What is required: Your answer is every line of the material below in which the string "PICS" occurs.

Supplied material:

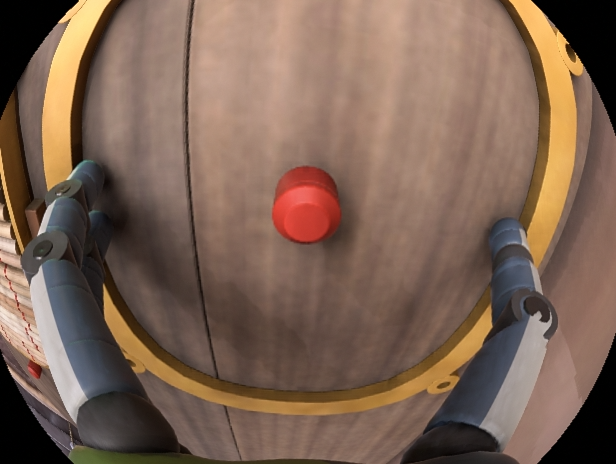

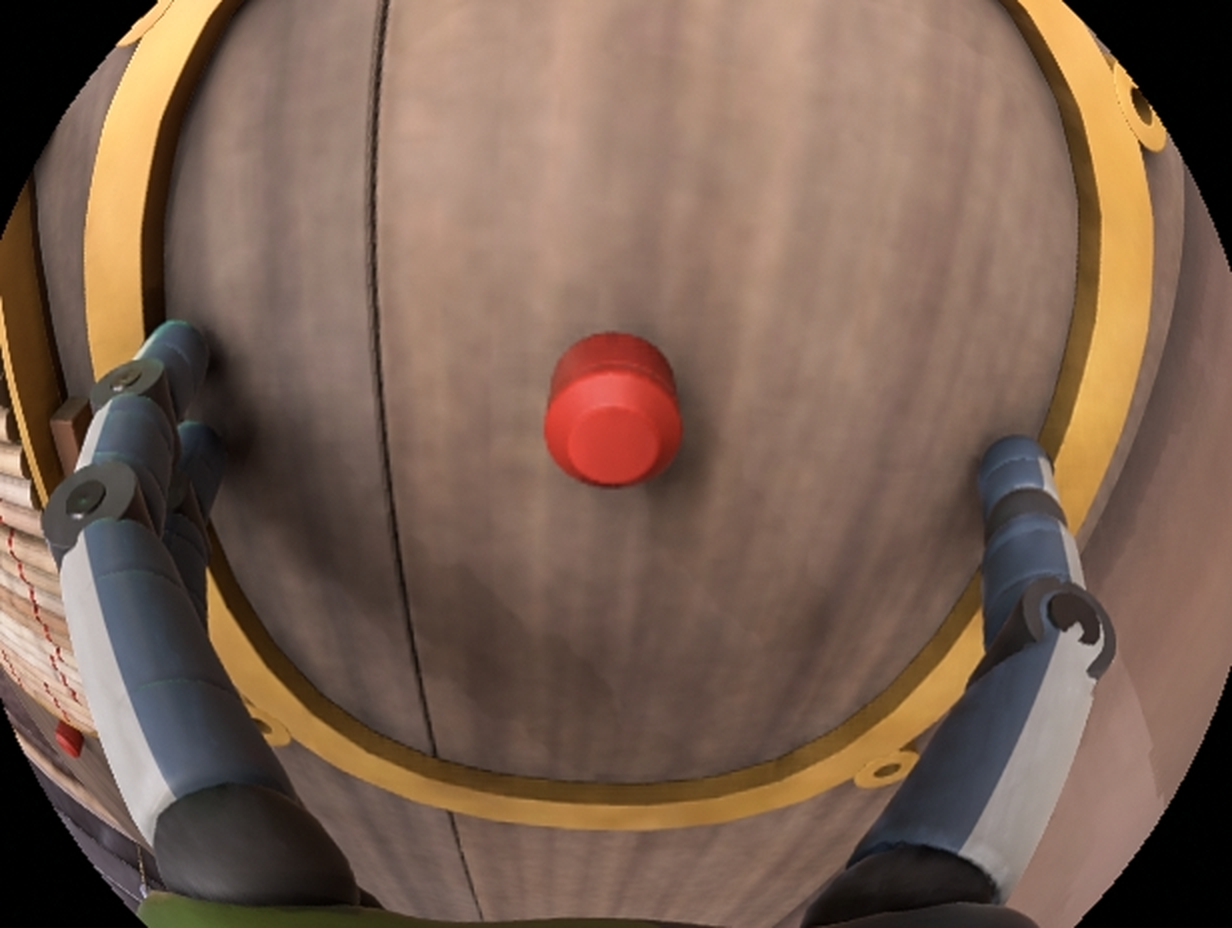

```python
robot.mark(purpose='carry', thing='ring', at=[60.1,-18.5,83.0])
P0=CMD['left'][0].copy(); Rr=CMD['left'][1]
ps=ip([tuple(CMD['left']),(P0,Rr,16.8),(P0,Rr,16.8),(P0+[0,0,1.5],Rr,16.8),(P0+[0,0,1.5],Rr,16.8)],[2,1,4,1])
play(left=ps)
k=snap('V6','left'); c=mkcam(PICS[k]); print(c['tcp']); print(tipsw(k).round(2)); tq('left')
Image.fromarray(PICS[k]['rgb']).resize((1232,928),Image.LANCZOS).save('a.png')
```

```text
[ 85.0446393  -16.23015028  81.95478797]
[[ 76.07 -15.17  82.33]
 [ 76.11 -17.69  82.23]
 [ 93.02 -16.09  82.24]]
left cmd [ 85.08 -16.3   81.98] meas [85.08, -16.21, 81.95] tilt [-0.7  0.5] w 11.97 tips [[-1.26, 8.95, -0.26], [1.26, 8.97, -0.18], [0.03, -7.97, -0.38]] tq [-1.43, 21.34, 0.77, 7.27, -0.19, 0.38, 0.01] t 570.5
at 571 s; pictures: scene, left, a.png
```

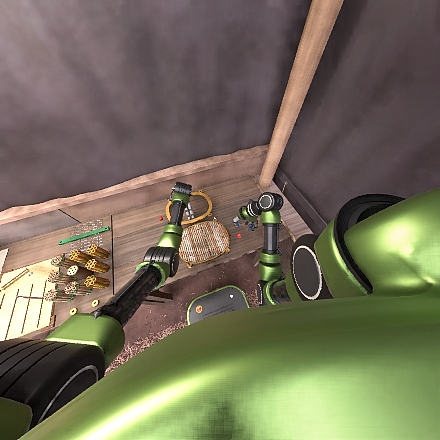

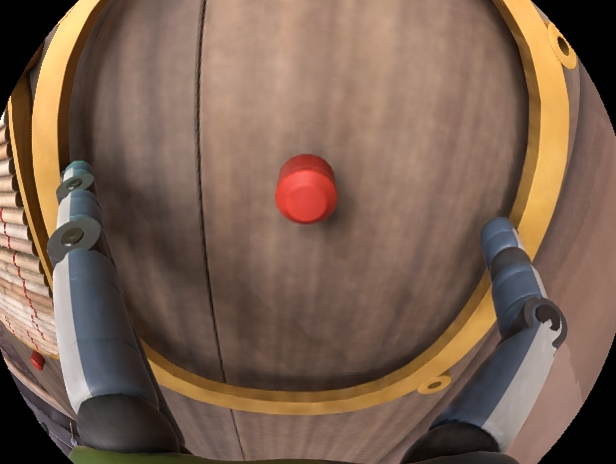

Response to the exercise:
k=snap('V6','left'); c=mkcam(PICS[k]); print(c['tcp']); print(tipsw(k).round(2)); tq('left')
Image.fromarray(PICS[k]['rgb']).resize((1232,928),Image.LANCZOS).save('a.png')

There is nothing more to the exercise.